Zappa bought his first Boulez album in twelfth grade. He is listed as an influence on the cover of "Freak Out!" (1966) under the heading "These People Have Contributed Materially In Many Ways To Make Our Music What It Is. Please Do Not Hold It Against Them". Soprano soloist, Sylvia Brigham-Dimiziani, who worked with Boulez is also mentioned in this list.

Zappa mentioned Boulez' Le Marteau Sans Maître as one of his personal favorites in the article My Favorite Records, published in Hit Parader in 1967: "Also, Pierre Boulez conducts his own composition: 'Le Marteau Sans Maître'. I don't know what label that's on, but it's the one with Boulez conducting. The one by Robert Craft has too many mistakes." On November 10, 1968 Zappa was DJ during a radio show on KSAN, San Francisco, and played a recording of this same piece on the air.

According to the interview The Beefheart Zappa Talk-in (November 8, 1969) Zappa was already trying to get Boulez in to conduct his work in the Royal Albert Hall in London.

In 1984 Boulez and the Ensemble Intercontemporain performed Zappa's work on the album Boulez Conducts Zappa: The Perfect Stranger (1984). The same year Zappa named Boulez his favorite conductor in the interview Classical Zappa: "Pierre Boulez gets my vote as king of craftsmanship. And he has no ego problems and isn't overly concerned about how he looks on the podium. ... This incredible eagerness of conductors to sell out on their looks is just a puny form of sex appeal."
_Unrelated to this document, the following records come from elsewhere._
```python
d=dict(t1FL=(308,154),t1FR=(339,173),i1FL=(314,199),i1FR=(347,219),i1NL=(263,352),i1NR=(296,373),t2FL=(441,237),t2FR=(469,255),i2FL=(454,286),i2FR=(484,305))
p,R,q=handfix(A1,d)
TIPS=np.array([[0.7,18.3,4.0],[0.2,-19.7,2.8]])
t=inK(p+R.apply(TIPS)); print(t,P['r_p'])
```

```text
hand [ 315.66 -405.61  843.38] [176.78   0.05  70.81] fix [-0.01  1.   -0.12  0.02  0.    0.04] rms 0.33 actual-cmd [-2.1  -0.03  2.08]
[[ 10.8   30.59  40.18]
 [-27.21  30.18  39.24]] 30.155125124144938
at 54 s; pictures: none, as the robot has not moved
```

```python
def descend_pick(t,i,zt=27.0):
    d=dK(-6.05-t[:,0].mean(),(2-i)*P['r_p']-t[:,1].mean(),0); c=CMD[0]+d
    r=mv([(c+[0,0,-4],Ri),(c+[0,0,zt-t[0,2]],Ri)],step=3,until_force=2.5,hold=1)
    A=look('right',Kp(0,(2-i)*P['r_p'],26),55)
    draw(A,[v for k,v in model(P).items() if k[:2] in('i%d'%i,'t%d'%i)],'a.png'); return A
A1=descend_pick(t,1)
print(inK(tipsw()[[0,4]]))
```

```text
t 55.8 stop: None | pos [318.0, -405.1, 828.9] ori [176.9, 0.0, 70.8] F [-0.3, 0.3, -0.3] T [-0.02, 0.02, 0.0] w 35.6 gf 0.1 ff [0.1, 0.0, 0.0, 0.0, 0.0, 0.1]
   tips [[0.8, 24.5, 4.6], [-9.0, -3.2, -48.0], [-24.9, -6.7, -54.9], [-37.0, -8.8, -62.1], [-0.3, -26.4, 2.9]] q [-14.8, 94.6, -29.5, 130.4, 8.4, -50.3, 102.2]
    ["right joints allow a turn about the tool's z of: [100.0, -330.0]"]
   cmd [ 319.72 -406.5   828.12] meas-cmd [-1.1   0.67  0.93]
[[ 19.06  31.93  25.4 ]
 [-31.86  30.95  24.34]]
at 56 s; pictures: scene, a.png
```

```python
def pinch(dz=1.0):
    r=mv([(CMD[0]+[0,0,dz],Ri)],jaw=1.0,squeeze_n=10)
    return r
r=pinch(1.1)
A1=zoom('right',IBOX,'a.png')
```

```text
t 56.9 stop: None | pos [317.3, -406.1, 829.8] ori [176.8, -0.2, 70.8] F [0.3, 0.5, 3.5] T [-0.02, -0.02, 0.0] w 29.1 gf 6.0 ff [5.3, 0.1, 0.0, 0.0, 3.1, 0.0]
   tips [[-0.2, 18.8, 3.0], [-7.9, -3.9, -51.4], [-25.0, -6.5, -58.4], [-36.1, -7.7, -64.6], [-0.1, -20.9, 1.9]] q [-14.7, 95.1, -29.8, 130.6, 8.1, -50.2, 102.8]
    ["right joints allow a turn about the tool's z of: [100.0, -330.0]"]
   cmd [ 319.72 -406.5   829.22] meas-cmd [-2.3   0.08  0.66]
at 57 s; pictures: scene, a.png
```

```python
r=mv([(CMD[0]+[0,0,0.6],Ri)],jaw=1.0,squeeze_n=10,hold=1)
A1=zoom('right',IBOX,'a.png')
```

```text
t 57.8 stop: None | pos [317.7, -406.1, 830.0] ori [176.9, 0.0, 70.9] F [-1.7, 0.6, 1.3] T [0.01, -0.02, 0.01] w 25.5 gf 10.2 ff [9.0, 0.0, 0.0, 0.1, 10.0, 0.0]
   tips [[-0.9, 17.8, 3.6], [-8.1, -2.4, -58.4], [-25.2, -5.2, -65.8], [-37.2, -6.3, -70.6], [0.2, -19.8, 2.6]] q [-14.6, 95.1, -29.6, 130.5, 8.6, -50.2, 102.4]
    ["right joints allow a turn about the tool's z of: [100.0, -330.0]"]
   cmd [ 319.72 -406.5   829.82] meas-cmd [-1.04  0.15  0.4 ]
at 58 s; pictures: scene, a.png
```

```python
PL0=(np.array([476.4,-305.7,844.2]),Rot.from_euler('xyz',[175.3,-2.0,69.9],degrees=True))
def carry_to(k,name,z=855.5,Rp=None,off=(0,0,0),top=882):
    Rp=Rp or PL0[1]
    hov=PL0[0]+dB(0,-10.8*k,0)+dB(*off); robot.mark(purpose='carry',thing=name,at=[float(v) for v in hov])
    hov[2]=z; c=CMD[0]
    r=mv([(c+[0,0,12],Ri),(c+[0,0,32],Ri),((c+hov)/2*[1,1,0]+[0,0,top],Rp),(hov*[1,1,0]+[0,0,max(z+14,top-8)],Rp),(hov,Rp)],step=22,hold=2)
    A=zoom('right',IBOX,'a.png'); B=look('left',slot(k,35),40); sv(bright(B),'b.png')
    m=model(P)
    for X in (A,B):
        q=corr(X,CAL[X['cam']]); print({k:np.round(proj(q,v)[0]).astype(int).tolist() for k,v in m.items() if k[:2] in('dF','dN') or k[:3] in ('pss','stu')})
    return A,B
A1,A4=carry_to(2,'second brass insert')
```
In Zappa, 82/4 (1982) Zappa was asked about this collaboration and explained: "He asked me to write a piece for his ensemble. He has this virtuoso ensemble of about thirty musicians he works with all the time called the Ensemble Intercontemporaine. So he sent me a list of their instrumentation. (...) It's nice – considering that nobody in the United States gives a damn."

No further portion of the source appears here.